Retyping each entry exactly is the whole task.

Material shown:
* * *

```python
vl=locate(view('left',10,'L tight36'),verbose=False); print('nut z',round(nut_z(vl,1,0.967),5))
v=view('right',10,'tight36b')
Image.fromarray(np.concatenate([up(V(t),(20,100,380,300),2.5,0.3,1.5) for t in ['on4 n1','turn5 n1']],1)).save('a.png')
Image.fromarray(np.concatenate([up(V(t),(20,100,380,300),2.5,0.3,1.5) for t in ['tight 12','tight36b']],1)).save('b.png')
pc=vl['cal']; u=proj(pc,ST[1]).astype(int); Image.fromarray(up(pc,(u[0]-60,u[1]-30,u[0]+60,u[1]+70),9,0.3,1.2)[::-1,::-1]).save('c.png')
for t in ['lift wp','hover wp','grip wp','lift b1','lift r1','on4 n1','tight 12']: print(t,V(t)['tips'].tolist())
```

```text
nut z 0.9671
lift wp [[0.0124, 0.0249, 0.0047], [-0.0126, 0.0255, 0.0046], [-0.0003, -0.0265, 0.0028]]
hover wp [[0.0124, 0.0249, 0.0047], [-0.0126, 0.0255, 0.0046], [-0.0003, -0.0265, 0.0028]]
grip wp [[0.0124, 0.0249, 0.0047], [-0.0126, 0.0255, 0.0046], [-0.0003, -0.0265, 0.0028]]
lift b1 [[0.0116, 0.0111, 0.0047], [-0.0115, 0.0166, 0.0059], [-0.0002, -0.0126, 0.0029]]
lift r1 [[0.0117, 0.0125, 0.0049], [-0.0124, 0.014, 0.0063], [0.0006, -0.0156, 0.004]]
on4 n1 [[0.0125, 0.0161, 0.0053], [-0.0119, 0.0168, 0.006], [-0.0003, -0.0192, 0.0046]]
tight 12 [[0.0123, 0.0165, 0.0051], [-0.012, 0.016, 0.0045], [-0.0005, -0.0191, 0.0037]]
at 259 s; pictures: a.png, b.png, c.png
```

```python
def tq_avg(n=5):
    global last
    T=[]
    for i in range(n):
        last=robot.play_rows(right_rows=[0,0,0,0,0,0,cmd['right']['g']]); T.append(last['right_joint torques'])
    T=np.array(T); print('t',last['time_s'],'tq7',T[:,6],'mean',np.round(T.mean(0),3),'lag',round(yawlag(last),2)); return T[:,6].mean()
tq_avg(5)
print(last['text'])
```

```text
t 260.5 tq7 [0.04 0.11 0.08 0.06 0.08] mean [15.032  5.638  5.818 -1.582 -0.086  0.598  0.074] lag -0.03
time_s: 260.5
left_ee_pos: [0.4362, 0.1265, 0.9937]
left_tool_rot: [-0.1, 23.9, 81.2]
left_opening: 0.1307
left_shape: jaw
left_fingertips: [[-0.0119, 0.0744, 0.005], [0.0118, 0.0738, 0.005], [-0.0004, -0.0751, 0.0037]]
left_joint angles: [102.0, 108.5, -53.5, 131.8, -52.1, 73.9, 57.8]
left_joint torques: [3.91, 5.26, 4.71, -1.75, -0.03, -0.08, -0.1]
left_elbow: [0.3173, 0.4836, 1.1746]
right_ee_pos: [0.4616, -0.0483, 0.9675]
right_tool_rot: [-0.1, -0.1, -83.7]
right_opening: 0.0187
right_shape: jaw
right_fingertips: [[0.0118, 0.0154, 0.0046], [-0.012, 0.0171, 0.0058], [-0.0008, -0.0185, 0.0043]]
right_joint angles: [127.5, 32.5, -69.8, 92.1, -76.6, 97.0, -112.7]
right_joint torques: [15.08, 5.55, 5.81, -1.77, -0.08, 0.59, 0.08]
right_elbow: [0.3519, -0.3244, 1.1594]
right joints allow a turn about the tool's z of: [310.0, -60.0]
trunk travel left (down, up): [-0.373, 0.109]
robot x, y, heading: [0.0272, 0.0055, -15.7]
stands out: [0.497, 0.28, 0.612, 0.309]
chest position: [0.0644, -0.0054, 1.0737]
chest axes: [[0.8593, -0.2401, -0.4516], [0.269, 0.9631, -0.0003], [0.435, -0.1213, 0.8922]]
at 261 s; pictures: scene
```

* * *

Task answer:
```python
vl=locate(view('left',10,'L tight36'),verbose=False); print('nut z',round(nut_z(vl,1,0.967),5))
v=view('right',10,'tight36b')
Image.fromarray(np.concatenate([up(V(t),(20,100,380,300),2.5,0.3,1.5) for t in ['on4 n1','turn5 n1']],1)).save('a.png')
Image.fromarray(np.concatenate([up(V(t),(20,100,380,300),2.5,0.3,1.5) for t in ['tight 12','tight36b']],1)).save('b.png')
pc=vl['cal']; u=proj(pc,ST[1]).astype(int); Image.fromarray(up(pc,(u[0]-60,u[1]-30,u[0]+60,u[1]+70),9,0.3,1.2)[::-1,::-1]).save('c.png')
for t in ['lift wp','hover wp','grip wp','lift b1','lift r1','on4 n1','tight 12']: print(t,V(t)['tips'].tolist())
```

```text
nut z 0.9671
lift wp [[0.0124, 0.0249, 0.0047], [-0.0126, 0.0255, 0.0046], [-0.0003, -0.0265, 0.0028]]
hover wp [[0.0124, 0.0249, 0.0047], [-0.0126, 0.0255, 0.0046], [-0.0003, -0.0265, 0.0028]]
grip wp [[0.0124, 0.0249, 0.0047], [-0.0126, 0.0255, 0.0046], [-0.0003, -0.0265, 0.0028]]
lift b1 [[0.0116, 0.0111, 0.0047], [-0.0115, 0.0166, 0.0059], [-0.0002, -0.0126, 0.0029]]
lift r1 [[0.0117, 0.0125, 0.0049], [-0.0124, 0.014, 0.0063], [0.0006, -0.0156, 0.004]]
on4 n1 [[0.0125, 0.0161, 0.0053], [-0.0119, 0.0168, 0.006], [-0.0003, -0.0192, 0.0046]]
tight 12 [[0.0123, 0.0165, 0.0051], [-0.012, 0.016, 0.0045], [-0.0005, -0.0191, 0.0037]]
at 259 s; pictures: a.png, b.png, c.png
```

```python
def tq_avg(n=5):
    global last
    T=[]
    for i in range(n):
        last=robot.play_rows(right_rows=[0,0,0,0,0,0,cmd['right']['g']]); T.append(last['right_joint torques'])
    T=np.array(T); print('t',last['time_s'],'tq7',T[:,6],'mean',np.round(T.mean(0),3),'lag',round(yawlag(last),2)); return T[:,6].mean()
tq_avg(5)
print(last['text'])
```

```text
t 260.5 tq7 [0.04 0.11 0.08 0.06 0.08] mean [15.032  5.638  5.818 -1.582 -0.086  0.598  0.074] lag -0.03
time_s: 260.5
left_ee_pos: [0.4362, 0.1265, 0.9937]
left_tool_rot: [-0.1, 23.9, 81.2]
left_opening: 0.1307
left_shape: jaw
left_fingertips: [[-0.0119, 0.0744, 0.005], [0.0118, 0.0738, 0.005], [-0.0004, -0.0751, 0.0037]]
left_joint angles: [102.0, 108.5, -53.5, 131.8, -52.1, 73.9, 57.8]
left_joint torques: [3.91, 5.26, 4.71, -1.75, -0.03, -0.08, -0.1]
left_elbow: [0.3173, 0.4836, 1.1746]
right_ee_pos: [0.4616, -0.0483, 0.9675]
right_tool_rot: [-0.1, -0.1, -83.7]
right_opening: 0.0187
right_shape: jaw
right_fingertips: [[0.0118, 0.0154, 0.0046], [-0.012, 0.0171, 0.0058], [-0.0008, -0.0185, 0.0043]]
right_joint angles: [127.5, 32.5, -69.8, 92.1, -76.6, 97.0, -112.7]
right_joint torques: [15.08, 5.55, 5.81, -1.77, -0.08, 0.59, 0.08]
right_elbow: [0.3519, -0.3244, 1.1594]
right joints allow a turn about the tool's z of: [310.0, -60.0]
trunk travel left (down, up): [-0.373, 0.109]
robot x, y, heading: [0.0272, 0.0055, -15.7]
stands out: [0.497, 0.28, 0.612, 0.309]
chest position: [0.0644, -0.0054, 1.0737]
chest axes: [[0.8593, -0.2401, -0.4516], [0.269, 0.9631, -0.0003], [0.435, -0.1213, 0.8922]]
at 261 s; pictures: scene
```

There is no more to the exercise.